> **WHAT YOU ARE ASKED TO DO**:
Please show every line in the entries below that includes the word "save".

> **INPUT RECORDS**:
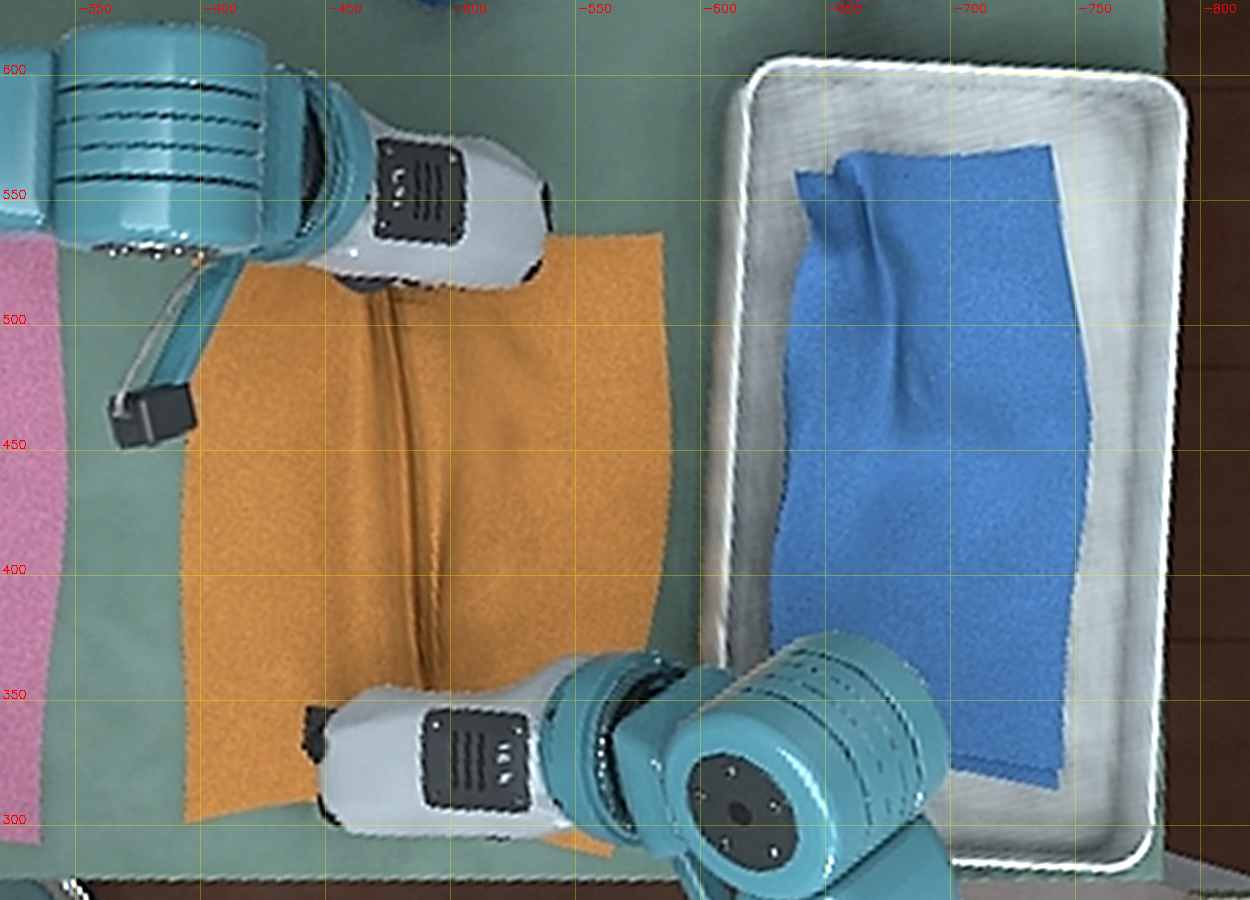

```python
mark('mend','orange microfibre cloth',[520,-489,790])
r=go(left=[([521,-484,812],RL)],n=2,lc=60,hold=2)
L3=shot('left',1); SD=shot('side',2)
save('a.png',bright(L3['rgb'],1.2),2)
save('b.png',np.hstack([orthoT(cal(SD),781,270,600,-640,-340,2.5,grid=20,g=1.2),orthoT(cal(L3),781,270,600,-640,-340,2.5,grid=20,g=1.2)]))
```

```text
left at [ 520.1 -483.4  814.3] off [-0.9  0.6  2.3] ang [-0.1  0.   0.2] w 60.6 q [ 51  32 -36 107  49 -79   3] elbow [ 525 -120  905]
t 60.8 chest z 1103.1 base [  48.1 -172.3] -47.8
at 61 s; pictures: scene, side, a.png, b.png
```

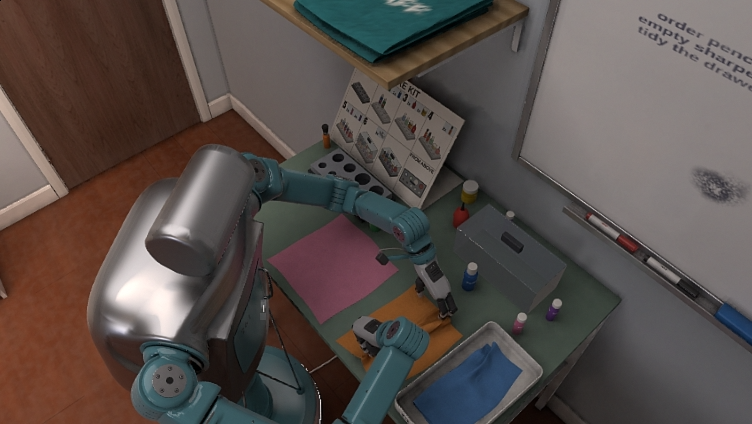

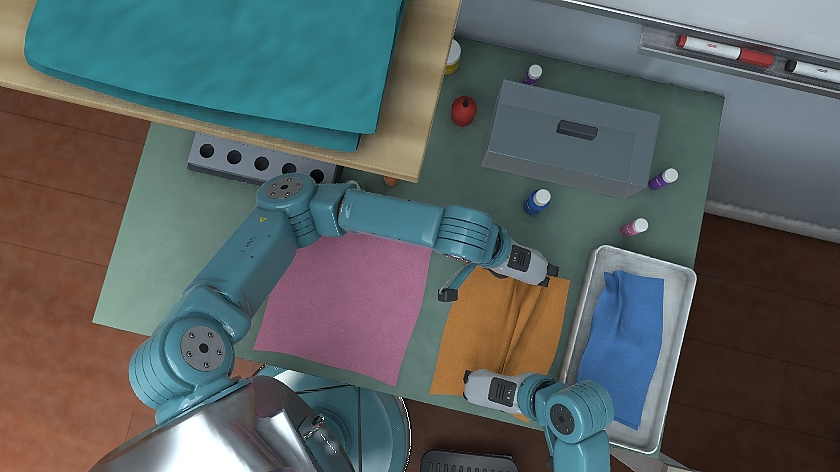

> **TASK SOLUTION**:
save('a.png',bright(L3['rgb'],1.2),2)
save('b.png',np.hstack([orthoT(cal(SD),781,270,600,-640,-340,2.5,grid=20,g=1.2),orthoT(cal(L3),781,270,600,-640,-340,2.5,grid=20,g=1.2)]))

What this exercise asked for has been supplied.